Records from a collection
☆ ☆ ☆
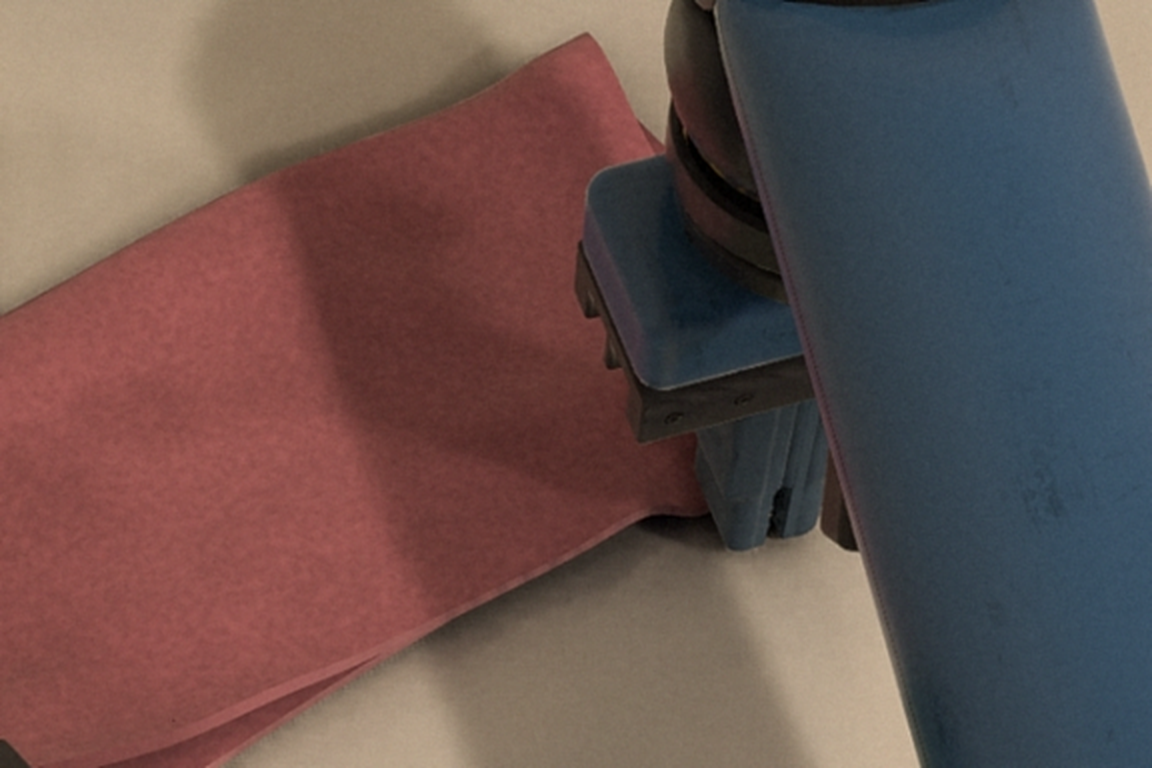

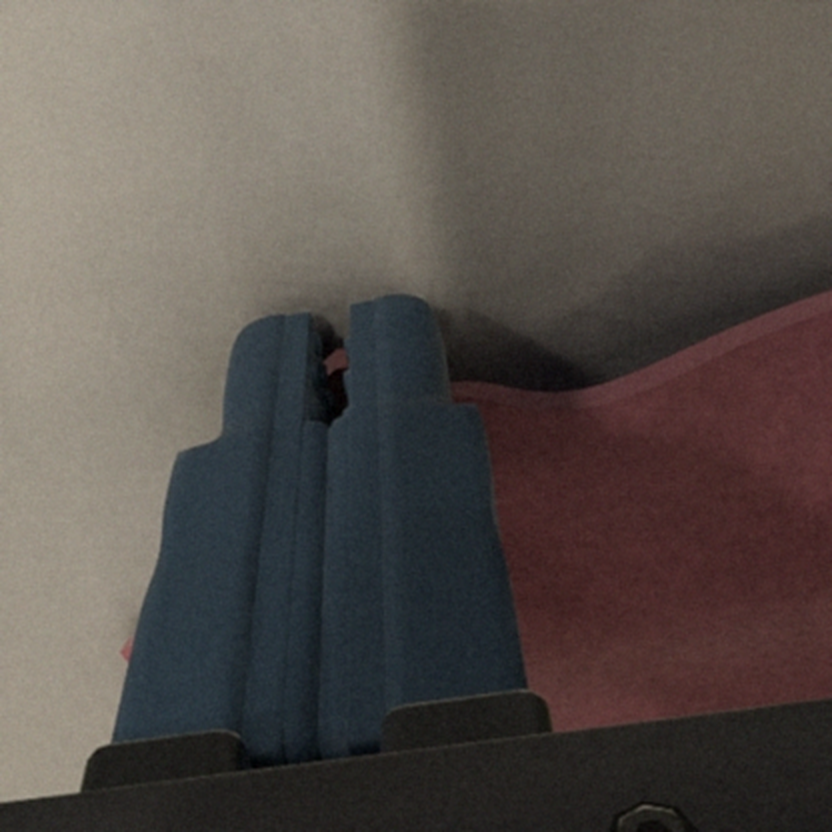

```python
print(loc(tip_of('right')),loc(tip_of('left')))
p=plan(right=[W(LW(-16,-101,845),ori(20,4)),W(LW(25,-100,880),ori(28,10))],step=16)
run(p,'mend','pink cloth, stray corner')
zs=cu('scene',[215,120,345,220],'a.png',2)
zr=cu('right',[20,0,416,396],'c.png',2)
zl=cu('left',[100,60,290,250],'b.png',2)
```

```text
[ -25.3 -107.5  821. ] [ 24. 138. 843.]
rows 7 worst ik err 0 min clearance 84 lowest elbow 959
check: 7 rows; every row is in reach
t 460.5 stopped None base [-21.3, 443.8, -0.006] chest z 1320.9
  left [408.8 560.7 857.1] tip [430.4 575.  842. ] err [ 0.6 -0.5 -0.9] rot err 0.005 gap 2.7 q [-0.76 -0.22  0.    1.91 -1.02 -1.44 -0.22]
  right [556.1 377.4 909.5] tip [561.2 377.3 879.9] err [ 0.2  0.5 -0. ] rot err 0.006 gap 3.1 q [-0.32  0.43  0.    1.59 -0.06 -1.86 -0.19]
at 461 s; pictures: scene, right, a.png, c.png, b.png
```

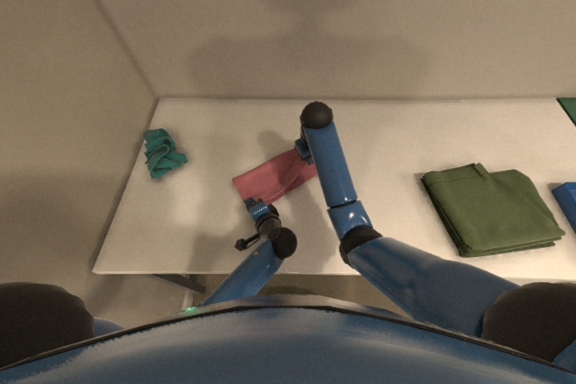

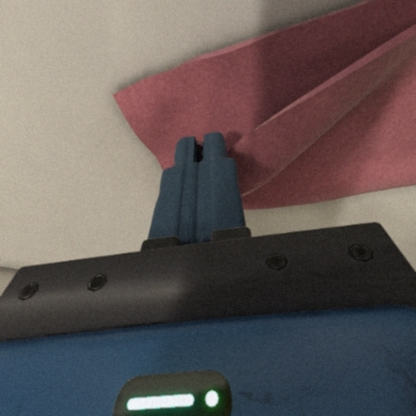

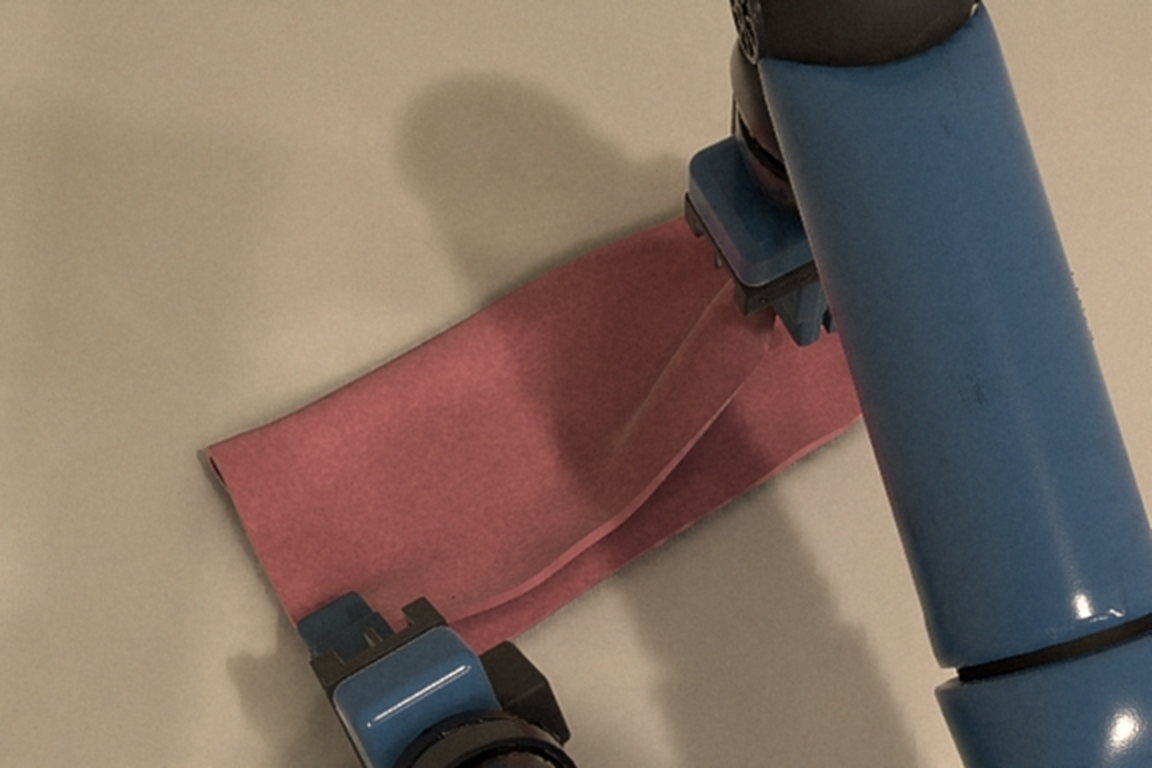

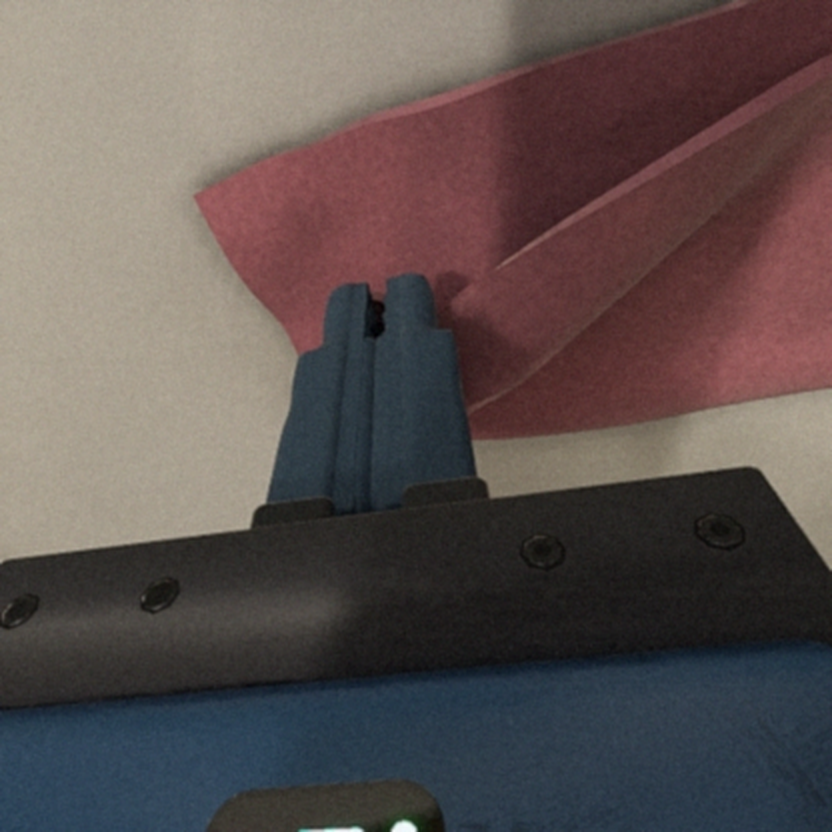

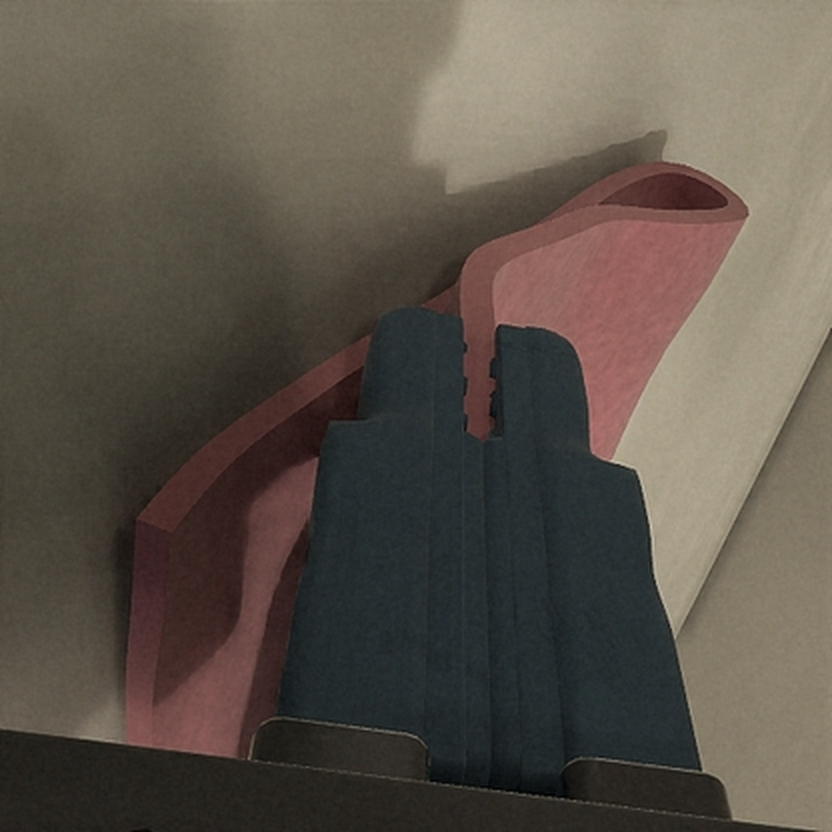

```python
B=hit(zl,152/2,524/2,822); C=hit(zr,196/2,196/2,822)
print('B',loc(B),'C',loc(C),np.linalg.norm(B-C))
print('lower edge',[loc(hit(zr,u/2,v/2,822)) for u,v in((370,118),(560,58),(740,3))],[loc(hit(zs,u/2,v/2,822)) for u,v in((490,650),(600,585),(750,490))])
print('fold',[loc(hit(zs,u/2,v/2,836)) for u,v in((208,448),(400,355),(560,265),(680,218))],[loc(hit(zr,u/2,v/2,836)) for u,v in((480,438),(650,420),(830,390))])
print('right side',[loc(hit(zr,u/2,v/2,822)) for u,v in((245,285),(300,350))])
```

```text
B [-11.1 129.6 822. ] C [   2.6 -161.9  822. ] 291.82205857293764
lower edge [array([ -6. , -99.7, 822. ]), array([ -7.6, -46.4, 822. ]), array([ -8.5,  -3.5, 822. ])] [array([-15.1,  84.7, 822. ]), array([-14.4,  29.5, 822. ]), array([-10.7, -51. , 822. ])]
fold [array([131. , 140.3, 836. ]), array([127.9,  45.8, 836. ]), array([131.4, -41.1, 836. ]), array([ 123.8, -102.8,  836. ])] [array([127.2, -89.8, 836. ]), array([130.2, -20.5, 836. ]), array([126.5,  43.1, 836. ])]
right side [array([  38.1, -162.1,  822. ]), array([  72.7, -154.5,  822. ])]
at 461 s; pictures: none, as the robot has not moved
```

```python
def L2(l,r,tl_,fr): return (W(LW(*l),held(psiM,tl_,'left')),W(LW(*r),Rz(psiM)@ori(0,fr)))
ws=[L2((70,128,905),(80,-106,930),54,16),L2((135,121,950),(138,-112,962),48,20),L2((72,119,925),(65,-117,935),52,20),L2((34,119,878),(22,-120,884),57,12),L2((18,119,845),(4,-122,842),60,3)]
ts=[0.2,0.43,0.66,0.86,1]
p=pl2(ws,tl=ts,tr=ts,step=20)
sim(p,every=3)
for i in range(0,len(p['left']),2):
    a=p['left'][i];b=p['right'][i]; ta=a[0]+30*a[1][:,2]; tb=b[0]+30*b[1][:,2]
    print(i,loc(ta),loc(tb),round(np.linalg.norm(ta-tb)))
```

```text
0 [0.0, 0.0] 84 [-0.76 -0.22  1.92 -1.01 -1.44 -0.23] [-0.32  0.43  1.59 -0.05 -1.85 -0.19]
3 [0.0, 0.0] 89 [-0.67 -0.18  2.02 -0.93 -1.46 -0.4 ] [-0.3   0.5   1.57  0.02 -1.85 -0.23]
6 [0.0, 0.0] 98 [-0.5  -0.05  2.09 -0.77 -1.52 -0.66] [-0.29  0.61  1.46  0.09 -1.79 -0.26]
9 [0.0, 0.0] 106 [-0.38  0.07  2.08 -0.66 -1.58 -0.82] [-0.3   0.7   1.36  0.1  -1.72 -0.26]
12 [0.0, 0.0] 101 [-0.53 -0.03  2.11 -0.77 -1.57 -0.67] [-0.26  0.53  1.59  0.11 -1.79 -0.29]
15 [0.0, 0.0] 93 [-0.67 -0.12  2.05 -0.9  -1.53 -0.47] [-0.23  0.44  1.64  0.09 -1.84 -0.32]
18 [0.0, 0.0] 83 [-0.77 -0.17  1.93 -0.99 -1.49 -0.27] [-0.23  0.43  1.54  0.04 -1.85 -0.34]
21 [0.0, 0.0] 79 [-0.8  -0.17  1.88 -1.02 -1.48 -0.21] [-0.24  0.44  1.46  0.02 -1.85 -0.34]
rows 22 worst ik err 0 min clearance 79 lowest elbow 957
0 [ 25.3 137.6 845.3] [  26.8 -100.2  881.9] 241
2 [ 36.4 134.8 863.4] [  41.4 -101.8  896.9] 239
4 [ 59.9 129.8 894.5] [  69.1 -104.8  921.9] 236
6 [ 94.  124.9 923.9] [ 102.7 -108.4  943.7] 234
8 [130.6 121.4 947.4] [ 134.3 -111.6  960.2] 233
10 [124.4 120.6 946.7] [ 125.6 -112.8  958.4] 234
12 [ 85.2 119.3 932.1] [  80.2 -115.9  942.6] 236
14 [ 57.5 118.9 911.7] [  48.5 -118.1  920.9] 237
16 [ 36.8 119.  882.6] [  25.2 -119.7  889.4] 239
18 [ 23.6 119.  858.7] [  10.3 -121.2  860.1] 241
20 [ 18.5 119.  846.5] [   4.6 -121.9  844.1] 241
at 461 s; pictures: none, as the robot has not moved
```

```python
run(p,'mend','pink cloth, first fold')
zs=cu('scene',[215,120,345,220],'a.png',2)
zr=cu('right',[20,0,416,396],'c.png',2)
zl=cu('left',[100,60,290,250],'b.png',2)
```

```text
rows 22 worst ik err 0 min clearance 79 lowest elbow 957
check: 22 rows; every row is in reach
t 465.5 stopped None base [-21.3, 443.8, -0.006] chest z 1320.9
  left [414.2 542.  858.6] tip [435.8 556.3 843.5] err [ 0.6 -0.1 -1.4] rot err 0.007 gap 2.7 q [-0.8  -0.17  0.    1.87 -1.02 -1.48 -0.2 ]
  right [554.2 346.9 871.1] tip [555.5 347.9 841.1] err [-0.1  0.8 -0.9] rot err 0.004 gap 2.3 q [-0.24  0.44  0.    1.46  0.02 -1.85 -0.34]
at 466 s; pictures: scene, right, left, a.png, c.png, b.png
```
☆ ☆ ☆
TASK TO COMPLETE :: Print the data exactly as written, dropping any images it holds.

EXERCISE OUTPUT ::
```python
print(loc(tip_of('right')),loc(tip_of('left')))
p=plan(right=[W(LW(-16,-101,845),ori(20,4)),W(LW(25,-100,880),ori(28,10))],step=16)
run(p,'mend','pink cloth, stray corner')
zs=cu('scene',[215,120,345,220],'a.png',2)
zr=cu('right',[20,0,416,396],'c.png',2)
zl=cu('left',[100,60,290,250],'b.png',2)
```

```text
[ -25.3 -107.5  821. ] [ 24. 138. 843.]
rows 7 worst ik err 0 min clearance 84 lowest elbow 959
check: 7 rows; every row is in reach
t 460.5 stopped None base [-21.3, 443.8, -0.006] chest z 1320.9
  left [408.8 560.7 857.1] tip [430.4 575.  842. ] err [ 0.6 -0.5 -0.9] rot err 0.005 gap 2.7 q [-0.76 -0.22  0.    1.91 -1.02 -1.44 -0.22]
  right [556.1 377.4 909.5] tip [561.2 377.3 879.9] err [ 0.2  0.5 -0. ] rot err 0.006 gap 3.1 q [-0.32  0.43  0.    1.59 -0.06 -1.86 -0.19]
at 461 s; pictures: scene, right, a.png, c.png, b.png
```






```python
B=hit(zl,152/2,524/2,822); C=hit(zr,196/2,196/2,822)
print('B',loc(B),'C',loc(C),np.linalg.norm(B-C))
print('lower edge',[loc(hit(zr,u/2,v/2,822)) for u,v in((370,118),(560,58),(740,3))],[loc(hit(zs,u/2,v/2,822)) for u,v in((490,650),(600,585),(750,490))])
print('fold',[loc(hit(zs,u/2,v/2,836)) for u,v in((208,448),(400,355),(560,265),(680,218))],[loc(hit(zr,u/2,v/2,836)) for u,v in((480,438),(650,420),(830,390))])
print('right side',[loc(hit(zr,u/2,v/2,822)) for u,v in((245,285),(300,350))])
```

```text
B [-11.1 129.6 822. ] C [   2.6 -161.9  822. ] 291.82205857293764
lower edge [array([ -6. , -99.7, 822. ]), array([ -7.6, -46.4, 822. ]), array([ -8.5,  -3.5, 822. ])] [array([-15.1,  84.7, 822. ]), array([-14.4,  29.5, 822. ]), array([-10.7, -51. , 822. ])]
fold [array([131. , 140.3, 836. ]), array([127.9,  45.8, 836. ]), array([131.4, -41.1, 836. ]), array([ 123.8, -102.8,  836. ])] [array([127.2, -89.8, 836. ]), array([130.2, -20.5, 836. ]), array([126.5,  43.1, 836. ])]
right side [array([  38.1, -162.1,  822. ]), array([  72.7, -154.5,  822. ])]
at 461 s; pictures: none, as the robot has not moved
```

```python
def L2(l,r,tl_,fr): return (W(LW(*l),held(psiM,tl_,'left')),W(LW(*r),Rz(psiM)@ori(0,fr)))
ws=[L2((70,128,905),(80,-106,930),54,16),L2((135,121,950),(138,-112,962),48,20),L2((72,119,925),(65,-117,935),52,20),L2((34,119,878),(22,-120,884),57,12),L2((18,119,845),(4,-122,842),60,3)]
ts=[0.2,0.43,0.66,0.86,1]
p=pl2(ws,tl=ts,tr=ts,step=20)
sim(p,every=3)
for i in range(0,len(p['left']),2):
    a=p['left'][i];b=p['right'][i]; ta=a[0]+30*a[1][:,2]; tb=b[0]+30*b[1][:,2]
    print(i,loc(ta),loc(tb),round(np.linalg.norm(ta-tb)))
```

```text
0 [0.0, 0.0] 84 [-0.76 -0.22  1.92 -1.01 -1.44 -0.23] [-0.32  0.43  1.59 -0.05 -1.85 -0.19]
3 [0.0, 0.0] 89 [-0.67 -0.18  2.02 -0.93 -1.46 -0.4 ] [-0.3   0.5   1.57  0.02 -1.85 -0.23]
6 [0.0, 0.0] 98 [-0.5  -0.05  2.09 -0.77 -1.52 -0.66] [-0.29  0.61  1.46  0.09 -1.79 -0.26]
9 [0.0, 0.0] 106 [-0.38  0.07  2.08 -0.66 -1.58 -0.82] [-0.3   0.7   1.36  0.1  -1.72 -0.26]
12 [0.0, 0.0] 101 [-0.53 -0.03  2.11 -0.77 -1.57 -0.67] [-0.26  0.53  1.59  0.11 -1.79 -0.29]
15 [0.0, 0.0] 93 [-0.67 -0.12  2.05 -0.9  -1.53 -0.47] [-0.23  0.44  1.64  0.09 -1.84 -0.32]
18 [0.0, 0.0] 83 [-0.77 -0.17  1.93 -0.99 -1.49 -0.27] [-0.23  0.43  1.54  0.04 -1.85 -0.34]
21 [0.0, 0.0] 79 [-0.8  -0.17  1.88 -1.02 -1.48 -0.21] [-0.24  0.44  1.46  0.02 -1.85 -0.34]
rows 22 worst ik err 0 min clearance 79 lowest elbow 957
0 [ 25.3 137.6 845.3] [  26.8 -100.2  881.9] 241
2 [ 36.4 134.8 863.4] [  41.4 -101.8  896.9] 239
4 [ 59.9 129.8 894.5] [  69.1 -104.8  921.9] 236
6 [ 94.  124.9 923.9] [ 102.7 -108.4  943.7] 234
8 [130.6 121.4 947.4] [ 134.3 -111.6  960.2] 233
10 [124.4 120.6 946.7] [ 125.6 -112.8  958.4] 234
12 [ 85.2 119.3 932.1] [  80.2 -115.9  942.6] 236
14 [ 57.5 118.9 911.7] [  48.5 -118.1  920.9] 237
16 [ 36.8 119.  882.6] [  25.2 -119.7  889.4] 239
18 [ 23.6 119.  858.7] [  10.3 -121.2  860.1] 241
20 [ 18.5 119.  846.5] [   4.6 -121.9  844.1] 241
at 461 s; pictures: none, as the robot has not moved
```

```python
run(p,'mend','pink cloth, first fold')
zs=cu('scene',[215,120,345,220],'a.png',2)
zr=cu('right',[20,0,416,396],'c.png',2)
zl=cu('left',[100,60,290,250],'b.png',2)
```

```text
rows 22 worst ik err 0 min clearance 79 lowest elbow 957
check: 22 rows; every row is in reach
t 465.5 stopped None base [-21.3, 443.8, -0.006] chest z 1320.9
  left [414.2 542.  858.6] tip [435.8 556.3 843.5] err [ 0.6 -0.1 -1.4] rot err 0.007 gap 2.7 q [-0.8  -0.17  0.    1.87 -1.02 -1.48 -0.2 ]
  right [554.2 346.9 871.1] tip [555.5 347.9 841.1] err [-0.1  0.8 -0.9] rot err 0.004 gap 2.3 q [-0.24  0.44  0.    1.46  0.02 -1.85 -0.34]
at 466 s; pictures: scene, right, left, a.png, c.png, b.png
```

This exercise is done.